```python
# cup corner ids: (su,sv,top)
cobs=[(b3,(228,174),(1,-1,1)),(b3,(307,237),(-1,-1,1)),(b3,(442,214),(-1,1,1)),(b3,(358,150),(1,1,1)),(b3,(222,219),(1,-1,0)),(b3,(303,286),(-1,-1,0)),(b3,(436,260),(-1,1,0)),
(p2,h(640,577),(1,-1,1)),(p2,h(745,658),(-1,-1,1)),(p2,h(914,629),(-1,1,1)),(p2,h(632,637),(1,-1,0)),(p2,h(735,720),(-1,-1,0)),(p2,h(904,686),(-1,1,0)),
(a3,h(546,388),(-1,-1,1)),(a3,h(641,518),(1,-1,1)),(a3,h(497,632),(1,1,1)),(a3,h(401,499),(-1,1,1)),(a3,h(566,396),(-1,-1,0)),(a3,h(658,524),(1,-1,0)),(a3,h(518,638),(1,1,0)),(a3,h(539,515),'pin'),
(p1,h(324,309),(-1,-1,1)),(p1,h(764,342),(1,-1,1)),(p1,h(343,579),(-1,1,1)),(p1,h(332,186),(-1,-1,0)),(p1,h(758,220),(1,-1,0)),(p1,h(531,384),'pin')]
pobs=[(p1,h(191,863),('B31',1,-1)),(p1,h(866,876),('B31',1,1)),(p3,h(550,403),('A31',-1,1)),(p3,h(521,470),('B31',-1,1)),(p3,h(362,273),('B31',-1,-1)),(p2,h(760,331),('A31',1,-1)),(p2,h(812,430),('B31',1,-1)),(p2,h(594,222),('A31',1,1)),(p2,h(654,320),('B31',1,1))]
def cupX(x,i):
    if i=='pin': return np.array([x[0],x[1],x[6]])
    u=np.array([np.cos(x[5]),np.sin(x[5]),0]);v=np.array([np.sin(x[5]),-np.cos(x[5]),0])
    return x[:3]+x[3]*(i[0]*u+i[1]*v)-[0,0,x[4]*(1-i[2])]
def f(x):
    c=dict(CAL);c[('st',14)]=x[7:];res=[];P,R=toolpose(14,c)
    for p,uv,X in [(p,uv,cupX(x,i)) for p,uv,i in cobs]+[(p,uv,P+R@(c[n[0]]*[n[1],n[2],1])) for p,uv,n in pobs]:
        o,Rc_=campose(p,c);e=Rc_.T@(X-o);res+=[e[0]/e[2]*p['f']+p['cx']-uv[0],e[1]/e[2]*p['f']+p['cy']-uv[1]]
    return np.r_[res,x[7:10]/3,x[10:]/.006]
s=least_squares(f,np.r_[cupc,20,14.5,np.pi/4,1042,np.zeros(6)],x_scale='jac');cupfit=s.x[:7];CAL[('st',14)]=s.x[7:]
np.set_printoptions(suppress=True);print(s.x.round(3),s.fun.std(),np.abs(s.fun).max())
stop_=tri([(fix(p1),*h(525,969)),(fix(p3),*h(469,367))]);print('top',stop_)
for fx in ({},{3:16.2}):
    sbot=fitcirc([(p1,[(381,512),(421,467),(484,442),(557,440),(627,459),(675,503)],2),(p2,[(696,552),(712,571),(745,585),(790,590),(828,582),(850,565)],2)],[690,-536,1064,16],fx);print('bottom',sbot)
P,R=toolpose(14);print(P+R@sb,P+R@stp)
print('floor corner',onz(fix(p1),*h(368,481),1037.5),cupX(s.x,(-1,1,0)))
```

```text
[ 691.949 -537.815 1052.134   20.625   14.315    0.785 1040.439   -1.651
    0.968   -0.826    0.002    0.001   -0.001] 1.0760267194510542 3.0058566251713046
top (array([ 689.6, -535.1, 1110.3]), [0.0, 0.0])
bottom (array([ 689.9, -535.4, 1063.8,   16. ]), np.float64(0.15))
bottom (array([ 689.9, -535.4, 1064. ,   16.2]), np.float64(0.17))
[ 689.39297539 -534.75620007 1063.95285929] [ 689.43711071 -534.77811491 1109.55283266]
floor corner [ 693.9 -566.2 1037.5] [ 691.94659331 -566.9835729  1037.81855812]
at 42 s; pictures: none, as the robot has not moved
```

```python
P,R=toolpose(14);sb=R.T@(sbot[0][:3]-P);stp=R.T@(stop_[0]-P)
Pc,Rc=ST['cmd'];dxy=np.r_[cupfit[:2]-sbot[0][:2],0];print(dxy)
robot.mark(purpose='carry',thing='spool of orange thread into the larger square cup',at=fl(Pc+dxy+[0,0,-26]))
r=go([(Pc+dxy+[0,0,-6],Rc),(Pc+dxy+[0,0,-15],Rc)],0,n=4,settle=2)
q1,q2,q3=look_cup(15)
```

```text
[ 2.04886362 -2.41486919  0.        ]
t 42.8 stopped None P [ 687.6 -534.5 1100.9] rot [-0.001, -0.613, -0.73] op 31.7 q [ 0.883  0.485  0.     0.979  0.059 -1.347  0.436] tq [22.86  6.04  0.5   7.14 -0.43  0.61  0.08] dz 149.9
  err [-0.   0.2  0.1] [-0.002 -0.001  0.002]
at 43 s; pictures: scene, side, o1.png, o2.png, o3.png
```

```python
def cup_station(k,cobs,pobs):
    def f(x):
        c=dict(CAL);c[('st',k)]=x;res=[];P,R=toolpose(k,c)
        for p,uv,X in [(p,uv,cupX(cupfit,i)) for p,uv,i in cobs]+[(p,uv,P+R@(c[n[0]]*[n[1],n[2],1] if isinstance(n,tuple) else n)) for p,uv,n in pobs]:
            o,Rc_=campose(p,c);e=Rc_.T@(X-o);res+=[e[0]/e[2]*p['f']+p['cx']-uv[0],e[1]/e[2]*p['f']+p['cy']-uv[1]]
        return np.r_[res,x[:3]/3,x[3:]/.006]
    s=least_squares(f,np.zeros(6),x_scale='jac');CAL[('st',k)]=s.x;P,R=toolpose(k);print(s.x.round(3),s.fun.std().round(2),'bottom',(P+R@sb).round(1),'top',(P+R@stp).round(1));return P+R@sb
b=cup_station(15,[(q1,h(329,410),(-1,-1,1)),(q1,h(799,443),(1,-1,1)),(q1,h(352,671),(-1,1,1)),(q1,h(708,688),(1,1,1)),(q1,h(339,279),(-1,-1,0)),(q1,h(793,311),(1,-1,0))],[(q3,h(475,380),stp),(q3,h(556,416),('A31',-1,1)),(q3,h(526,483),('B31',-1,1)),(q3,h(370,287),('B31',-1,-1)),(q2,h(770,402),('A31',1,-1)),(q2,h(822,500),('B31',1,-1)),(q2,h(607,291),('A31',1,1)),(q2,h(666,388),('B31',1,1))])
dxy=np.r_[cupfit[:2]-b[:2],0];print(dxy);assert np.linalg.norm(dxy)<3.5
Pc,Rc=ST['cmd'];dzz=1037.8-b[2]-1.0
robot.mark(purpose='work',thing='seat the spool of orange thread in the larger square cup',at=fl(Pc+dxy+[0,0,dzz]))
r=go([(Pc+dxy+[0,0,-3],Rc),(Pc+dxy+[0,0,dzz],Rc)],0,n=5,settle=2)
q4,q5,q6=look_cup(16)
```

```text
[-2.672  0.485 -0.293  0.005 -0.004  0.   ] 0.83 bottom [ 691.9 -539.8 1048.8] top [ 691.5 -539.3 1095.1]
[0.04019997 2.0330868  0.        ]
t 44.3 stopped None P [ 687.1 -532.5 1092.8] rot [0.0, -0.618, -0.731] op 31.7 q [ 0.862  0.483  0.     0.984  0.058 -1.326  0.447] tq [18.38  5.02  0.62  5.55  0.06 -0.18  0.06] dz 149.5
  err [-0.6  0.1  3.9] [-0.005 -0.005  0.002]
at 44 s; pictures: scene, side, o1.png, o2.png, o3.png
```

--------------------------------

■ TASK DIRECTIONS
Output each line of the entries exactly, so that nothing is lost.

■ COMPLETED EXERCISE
```python
# cup corner ids: (su,sv,top)
cobs=[(b3,(228,174),(1,-1,1)),(b3,(307,237),(-1,-1,1)),(b3,(442,214),(-1,1,1)),(b3,(358,150),(1,1,1)),(b3,(222,219),(1,-1,0)),(b3,(303,286),(-1,-1,0)),(b3,(436,260),(-1,1,0)),
(p2,h(640,577),(1,-1,1)),(p2,h(745,658),(-1,-1,1)),(p2,h(914,629),(-1,1,1)),(p2,h(632,637),(1,-1,0)),(p2,h(735,720),(-1,-1,0)),(p2,h(904,686),(-1,1,0)),
(a3,h(546,388),(-1,-1,1)),(a3,h(641,518),(1,-1,1)),(a3,h(497,632),(1,1,1)),(a3,h(401,499),(-1,1,1)),(a3,h(566,396),(-1,-1,0)),(a3,h(658,524),(1,-1,0)),(a3,h(518,638),(1,1,0)),(a3,h(539,515),'pin'),
(p1,h(324,309),(-1,-1,1)),(p1,h(764,342),(1,-1,1)),(p1,h(343,579),(-1,1,1)),(p1,h(332,186),(-1,-1,0)),(p1,h(758,220),(1,-1,0)),(p1,h(531,384),'pin')]
pobs=[(p1,h(191,863),('B31',1,-1)),(p1,h(866,876),('B31',1,1)),(p3,h(550,403),('A31',-1,1)),(p3,h(521,470),('B31',-1,1)),(p3,h(362,273),('B31',-1,-1)),(p2,h(760,331),('A31',1,-1)),(p2,h(812,430),('B31',1,-1)),(p2,h(594,222),('A31',1,1)),(p2,h(654,320),('B31',1,1))]
def cupX(x,i):
    if i=='pin': return np.array([x[0],x[1],x[6]])
    u=np.array([np.cos(x[5]),np.sin(x[5]),0]);v=np.array([np.sin(x[5]),-np.cos(x[5]),0])
    return x[:3]+x[3]*(i[0]*u+i[1]*v)-[0,0,x[4]*(1-i[2])]
def f(x):
    c=dict(CAL);c[('st',14)]=x[7:];res=[];P,R=toolpose(14,c)
    for p,uv,X in [(p,uv,cupX(x,i)) for p,uv,i in cobs]+[(p,uv,P+R@(c[n[0]]*[n[1],n[2],1])) for p,uv,n in pobs]:
        o,Rc_=campose(p,c);e=Rc_.T@(X-o);res+=[e[0]/e[2]*p['f']+p['cx']-uv[0],e[1]/e[2]*p['f']+p['cy']-uv[1]]
    return np.r_[res,x[7:10]/3,x[10:]/.006]
s=least_squares(f,np.r_[cupc,20,14.5,np.pi/4,1042,np.zeros(6)],x_scale='jac');cupfit=s.x[:7];CAL[('st',14)]=s.x[7:]
np.set_printoptions(suppress=True);print(s.x.round(3),s.fun.std(),np.abs(s.fun).max())
stop_=tri([(fix(p1),*h(525,969)),(fix(p3),*h(469,367))]);print('top',stop_)
for fx in ({},{3:16.2}):
    sbot=fitcirc([(p1,[(381,512),(421,467),(484,442),(557,440),(627,459),(675,503)],2),(p2,[(696,552),(712,571),(745,585),(790,590),(828,582),(850,565)],2)],[690,-536,1064,16],fx);print('bottom',sbot)
P,R=toolpose(14);print(P+R@sb,P+R@stp)
print('floor corner',onz(fix(p1),*h(368,481),1037.5),cupX(s.x,(-1,1,0)))
```

```text
[ 691.949 -537.815 1052.134   20.625   14.315    0.785 1040.439   -1.651
    0.968   -0.826    0.002    0.001   -0.001] 1.0760267194510542 3.0058566251713046
top (array([ 689.6, -535.1, 1110.3]), [0.0, 0.0])
bottom (array([ 689.9, -535.4, 1063.8,   16. ]), np.float64(0.15))
bottom (array([ 689.9, -535.4, 1064. ,   16.2]), np.float64(0.17))
[ 689.39297539 -534.75620007 1063.95285929] [ 689.43711071 -534.77811491 1109.55283266]
floor corner [ 693.9 -566.2 1037.5] [ 691.94659331 -566.9835729  1037.81855812]
at 42 s; pictures: none, as the robot has not moved
```

```python
P,R=toolpose(14);sb=R.T@(sbot[0][:3]-P);stp=R.T@(stop_[0]-P)
Pc,Rc=ST['cmd'];dxy=np.r_[cupfit[:2]-sbot[0][:2],0];print(dxy)
robot.mark(purpose='carry',thing='spool of orange thread into the larger square cup',at=fl(Pc+dxy+[0,0,-26]))
r=go([(Pc+dxy+[0,0,-6],Rc),(Pc+dxy+[0,0,-15],Rc)],0,n=4,settle=2)
q1,q2,q3=look_cup(15)
```

```text
[ 2.04886362 -2.41486919  0.        ]
t 42.8 stopped None P [ 687.6 -534.5 1100.9] rot [-0.001, -0.613, -0.73] op 31.7 q [ 0.883  0.485  0.     0.979  0.059 -1.347  0.436] tq [22.86  6.04  0.5   7.14 -0.43  0.61  0.08] dz 149.9
  err [-0.   0.2  0.1] [-0.002 -0.001  0.002]
at 43 s; pictures: scene, side, o1.png, o2.png, o3.png
```

```python
def cup_station(k,cobs,pobs):
    def f(x):
        c=dict(CAL);c[('st',k)]=x;res=[];P,R=toolpose(k,c)
        for p,uv,X in [(p,uv,cupX(cupfit,i)) for p,uv,i in cobs]+[(p,uv,P+R@(c[n[0]]*[n[1],n[2],1] if isinstance(n,tuple) else n)) for p,uv,n in pobs]:
            o,Rc_=campose(p,c);e=Rc_.T@(X-o);res+=[e[0]/e[2]*p['f']+p['cx']-uv[0],e[1]/e[2]*p['f']+p['cy']-uv[1]]
        return np.r_[res,x[:3]/3,x[3:]/.006]
    s=least_squares(f,np.zeros(6),x_scale='jac');CAL[('st',k)]=s.x;P,R=toolpose(k);print(s.x.round(3),s.fun.std().round(2),'bottom',(P+R@sb).round(1),'top',(P+R@stp).round(1));return P+R@sb
b=cup_station(15,[(q1,h(329,410),(-1,-1,1)),(q1,h(799,443),(1,-1,1)),(q1,h(352,671),(-1,1,1)),(q1,h(708,688),(1,1,1)),(q1,h(339,279),(-1,-1,0)),(q1,h(793,311),(1,-1,0))],[(q3,h(475,380),stp),(q3,h(556,416),('A31',-1,1)),(q3,h(526,483),('B31',-1,1)),(q3,h(370,287),('B31',-1,-1)),(q2,h(770,402),('A31',1,-1)),(q2,h(822,500),('B31',1,-1)),(q2,h(607,291),('A31',1,1)),(q2,h(666,388),('B31',1,1))])
dxy=np.r_[cupfit[:2]-b[:2],0];print(dxy);assert np.linalg.norm(dxy)<3.5
Pc,Rc=ST['cmd'];dzz=1037.8-b[2]-1.0
robot.mark(purpose='work',thing='seat the spool of orange thread in the larger square cup',at=fl(Pc+dxy+[0,0,dzz]))
r=go([(Pc+dxy+[0,0,-3],Rc),(Pc+dxy+[0,0,dzz],Rc)],0,n=5,settle=2)
q4,q5,q6=look_cup(16)
```

```text
[-2.672  0.485 -0.293  0.005 -0.004  0.   ] 0.83 bottom [ 691.9 -539.8 1048.8] top [ 691.5 -539.3 1095.1]
[0.04019997 2.0330868  0.        ]
t 44.3 stopped None P [ 687.1 -532.5 1092.8] rot [0.0, -0.618, -0.731] op 31.7 q [ 0.862  0.483  0.     0.984  0.058 -1.326  0.447] tq [18.38  5.02  0.62  5.55  0.06 -0.18  0.06] dz 149.5
  err [-0.6  0.1  3.9] [-0.005 -0.005  0.002]
at 44 s; pictures: scene, side, o1.png, o2.png, o3.png
```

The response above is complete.